Commercial services were demonstrated using a Web services-based off-board navigation application. Routes of various lengths were requested as the vehicle was passing through the RSE zone. Shorter routes (with fewer than 10 manoeuvres) were served during the initial RSE encounter. Longer routes were interrupted as the vehicle left the RSE zone and were then seamlessly resumed at the next RSE, allowing the vehicle to move from RSE to RSE while continuing long transactions when communications were available. Not only was this very effective, it means that the intermittent connectivity offered by DSRC does not appear to be a barrier to performing long transactions using conventional service architectures.

V2V and V2I communications were tested to determine their effectiveness. Generally, V2V communication was 99 per cent reliable up to about 50m, which represents 10 car lengths.

In conclusion, the POC programme results indicate that DSRC can be a viable communications technology for safety and mobility applications. The local nature of DSRC is particularly effective at efficiently delivering messages based on location. So, rather than sending messages to a particular network address, the POC system effectively allows a user to send a message to vehicles in a particular geographic area. This is an important differentiation over conventional communications systems that support one-to-one and wide area broadcast messaging but which could not scale to a nationwide system supporting hundreds of millions of car and millions of geographically unique messages.

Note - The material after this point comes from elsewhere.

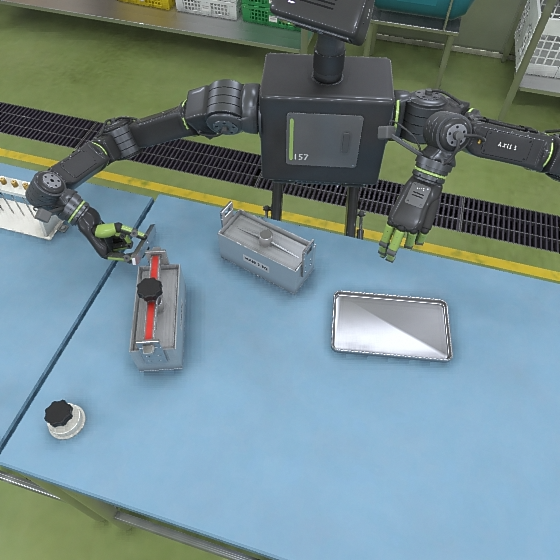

The POC also demonstrated the viability of architectural concepts underlying the VII system, namely that it is feasible to deliver advisory messages to vehicles in particular locations, that it is possible to collect data from vehicles in identified locations and that this data can be dispersed to subscribers in near real time. This has important implications for dynamic traffic management, road planning and weather and emergency response applications.

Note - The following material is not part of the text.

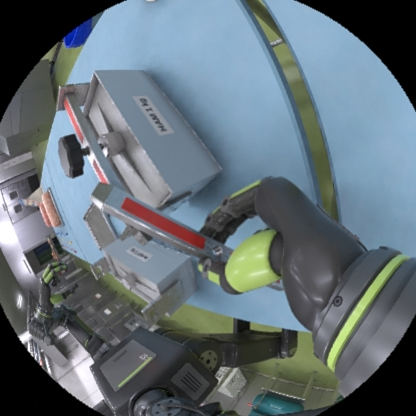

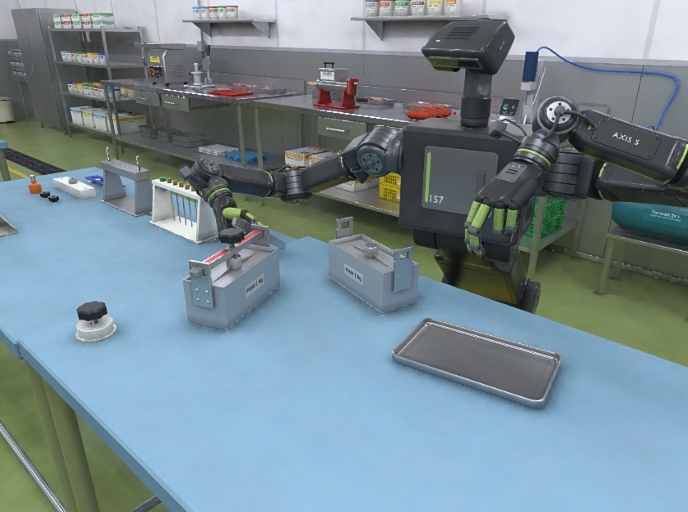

Key areas deserving further technical exploration are: development of positioning solutions that address the shortcomings of current GPS-based positioning technologies, such as the inability to receive GPS signals in all situations; development of technical and societal countermeasures to assure the integrity of vehicle safety applications; further refinement of 5.9GHz DSRC communication technology so that it will better support vehicle safety applications; and rolling out the system so that the safety and mobility benefits are sufficient and implemented in a manner that is socially and economically viable.

The US DOT is committed to realising cooperative safety applications using 5.9GHz by fostering research and testing in an open and collaborative partnership with industry, and through this approach to further identify and validate high-value applications, resolve technical issues and identify viable deployment strategies

Editor's note: Although the term 'VII' is now defunct, the results of this work will feed into the IntelliDrive initiative going forward.